Keef T, Twarock R
Department of Mathematics, University of York, York, YO10 5DD, UK.
J Math Biol. 2009 Sep;59(3):287-313. doi: 10.1007/s00285-008-0228-5. Epub 2008 Nov 1.
Since the seminal work of Caspar and Klug on the structure of the protein containers that encapsulate and hence protect the viral genome, it has been recognised that icosahedral symmetry is crucial for the structural organisation of viruses. In particular, icosahedral symmetry has been invoked in order to predict the surface structures of viral capsids in terms of tessellations or tilings that schematically encode the locations of the protein subunits in the capsids. Whilst this approach is capable of predicting the relative locations of the proteins in the capsids, information on their tertiary structures and the organisation of the viral genome within the capsid are inaccessible. We develop here a mathematical framework based on affine extensions of the icosahedral group that allows us to describe those aspects of the three-dimensional structure of simple viruses. This approach complements Caspar-Klug theory and provides details on virus structure that have not been accessible with previous methods, implying that icosahedral symmetry is more important for virus architecture than previously appreciated.

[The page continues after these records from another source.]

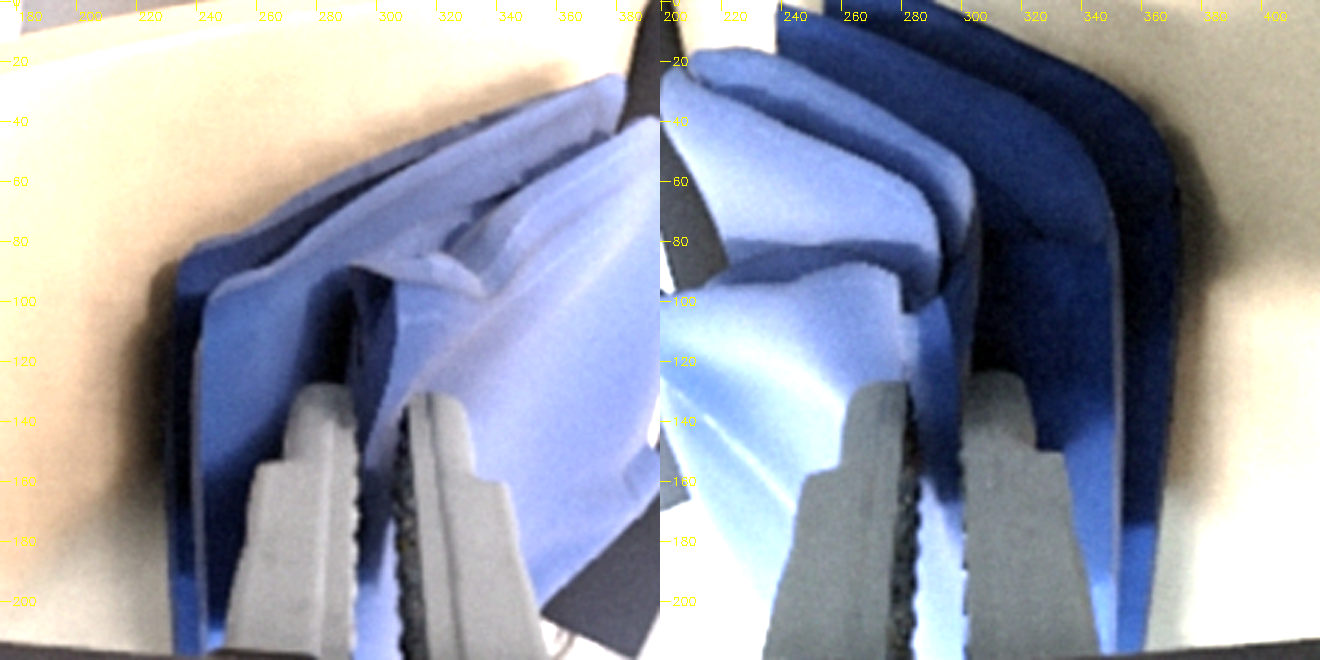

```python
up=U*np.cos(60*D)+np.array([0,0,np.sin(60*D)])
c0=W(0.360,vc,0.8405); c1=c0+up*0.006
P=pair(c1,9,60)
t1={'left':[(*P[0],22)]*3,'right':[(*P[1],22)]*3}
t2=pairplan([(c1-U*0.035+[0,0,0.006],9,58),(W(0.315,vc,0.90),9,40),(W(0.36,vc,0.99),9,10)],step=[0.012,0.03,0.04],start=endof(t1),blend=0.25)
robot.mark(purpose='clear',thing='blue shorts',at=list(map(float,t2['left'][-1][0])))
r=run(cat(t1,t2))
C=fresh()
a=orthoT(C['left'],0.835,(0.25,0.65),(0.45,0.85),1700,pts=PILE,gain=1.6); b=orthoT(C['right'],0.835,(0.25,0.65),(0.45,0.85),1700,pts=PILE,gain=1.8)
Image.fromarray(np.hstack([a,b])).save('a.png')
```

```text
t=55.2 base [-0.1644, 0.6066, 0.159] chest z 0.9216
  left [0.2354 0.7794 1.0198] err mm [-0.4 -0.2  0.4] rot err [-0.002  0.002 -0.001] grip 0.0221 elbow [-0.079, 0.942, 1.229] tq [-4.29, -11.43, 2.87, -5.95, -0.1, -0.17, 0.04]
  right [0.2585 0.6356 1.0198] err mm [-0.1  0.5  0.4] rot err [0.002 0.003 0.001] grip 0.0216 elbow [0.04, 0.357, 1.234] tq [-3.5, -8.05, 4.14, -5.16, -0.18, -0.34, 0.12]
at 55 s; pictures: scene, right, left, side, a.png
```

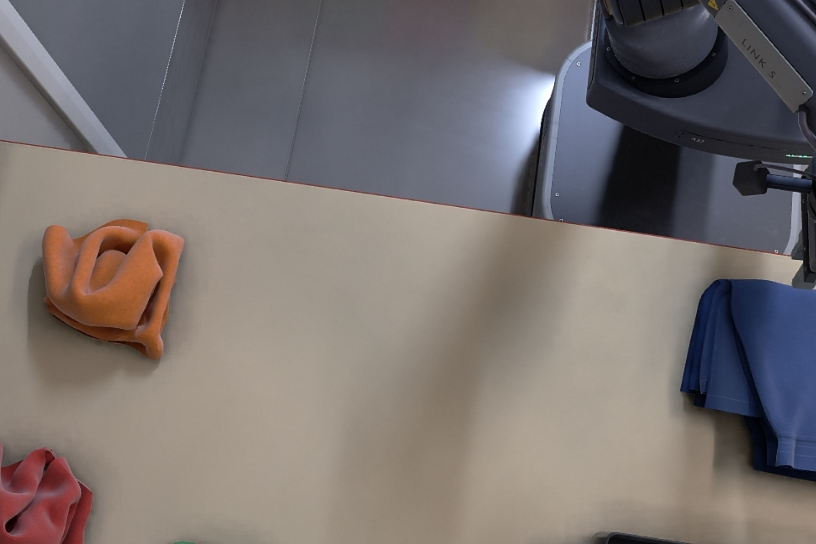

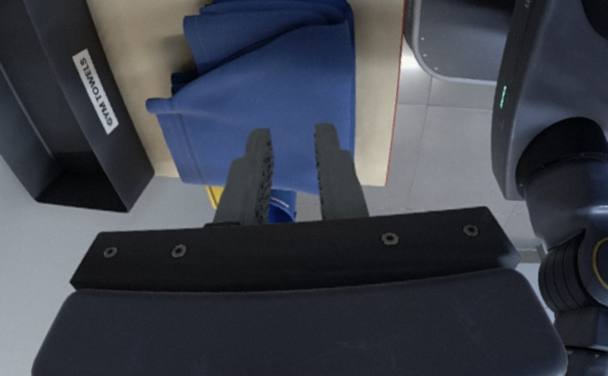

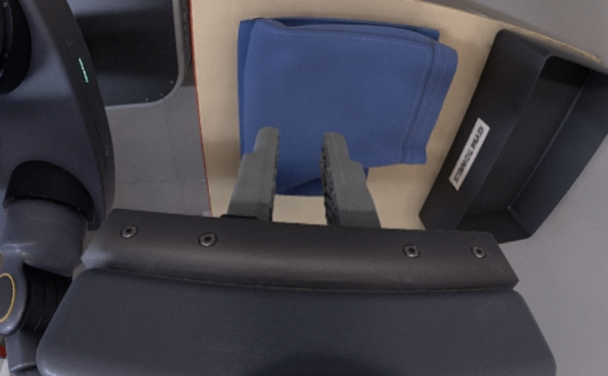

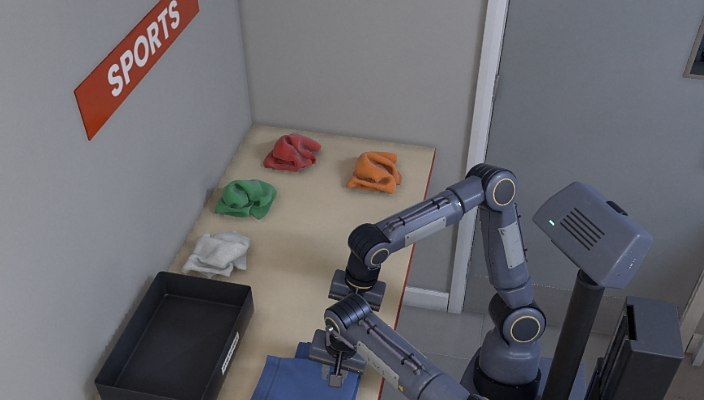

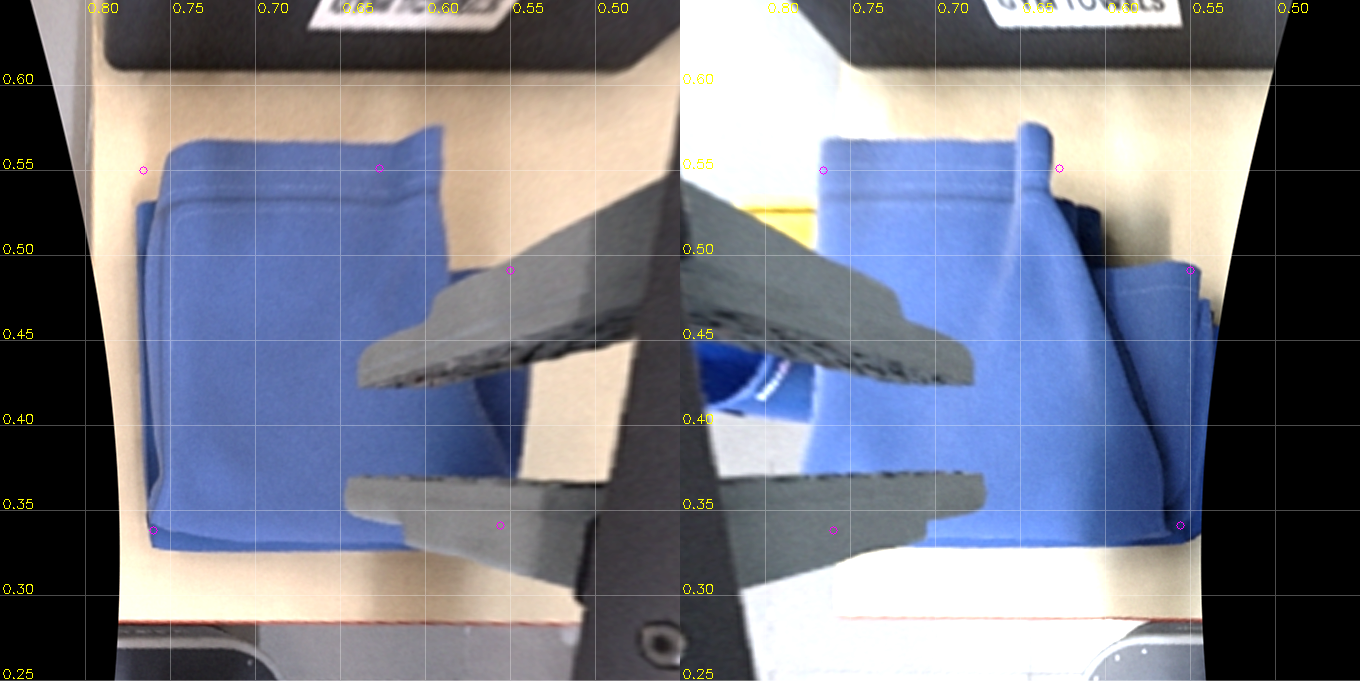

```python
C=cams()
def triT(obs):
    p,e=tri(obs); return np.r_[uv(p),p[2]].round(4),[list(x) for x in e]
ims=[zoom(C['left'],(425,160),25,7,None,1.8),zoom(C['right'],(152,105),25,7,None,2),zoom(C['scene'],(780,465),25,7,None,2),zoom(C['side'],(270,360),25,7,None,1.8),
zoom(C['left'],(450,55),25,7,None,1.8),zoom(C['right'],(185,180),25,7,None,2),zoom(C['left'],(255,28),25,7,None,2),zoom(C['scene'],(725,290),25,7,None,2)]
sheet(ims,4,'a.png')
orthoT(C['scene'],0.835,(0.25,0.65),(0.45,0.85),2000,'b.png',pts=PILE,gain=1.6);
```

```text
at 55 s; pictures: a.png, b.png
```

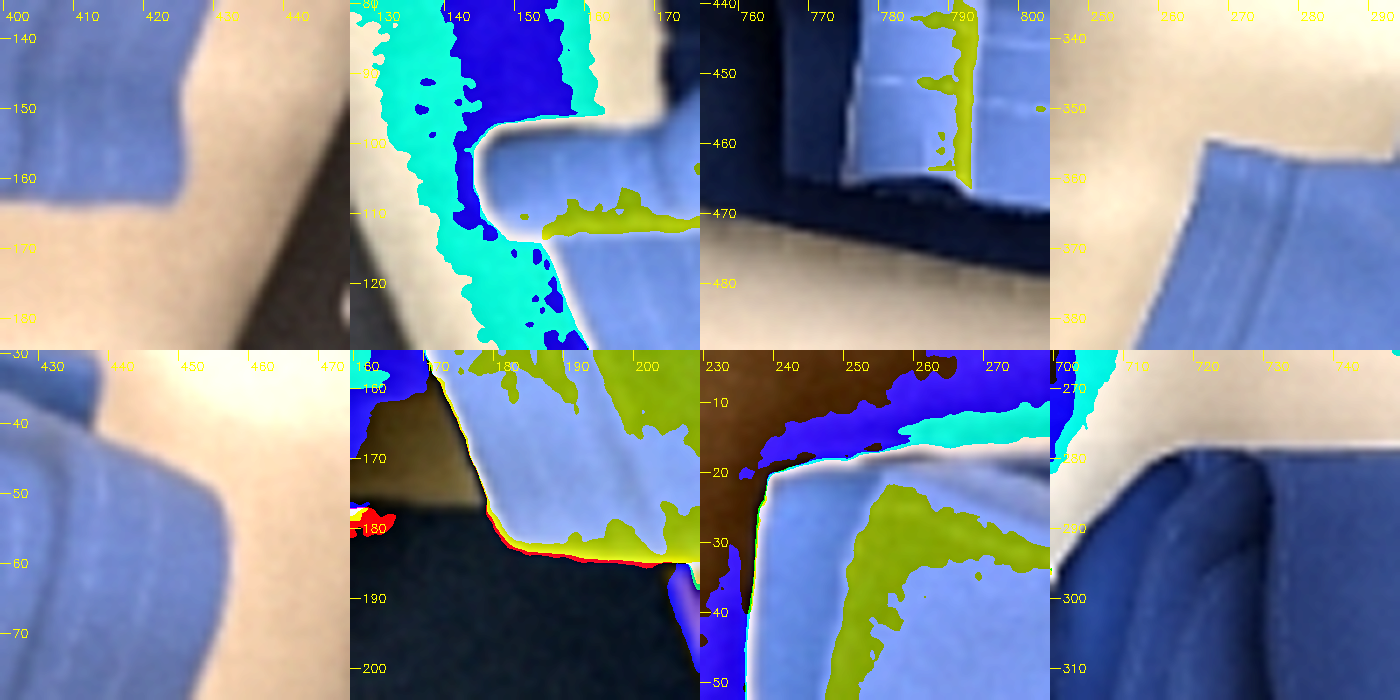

自卡斯帕(Caspar)和克鲁格(Klug)关于封装并因此保护病毒基因组的蛋白质容器结构的开创性工作以来,人们已经认识到二十面体对称性对于病毒的结构组织至关重要。特别是,二十面体对称性已被用于根据镶嵌或平铺来预测病毒衣壳的表面结构,这些镶嵌或平铺示意性地编码了衣壳中蛋白质亚基的位置。虽然这种方法能够预测衣壳中蛋白质的相对位置,但关于它们的三级结构以及衣壳内病毒基因组的组织信息却无法获得。我们在此开发了一个基于二十面体群仿射扩展的数学框架,该框架使我们能够描述简单病毒三维结构的那些方面。这种方法补充了卡斯帕 - 克鲁格理论,并提供了以前方法无法获得的病毒结构细节,这意味着二十面体对称性对病毒结构的重要性比以前所认识到的更高。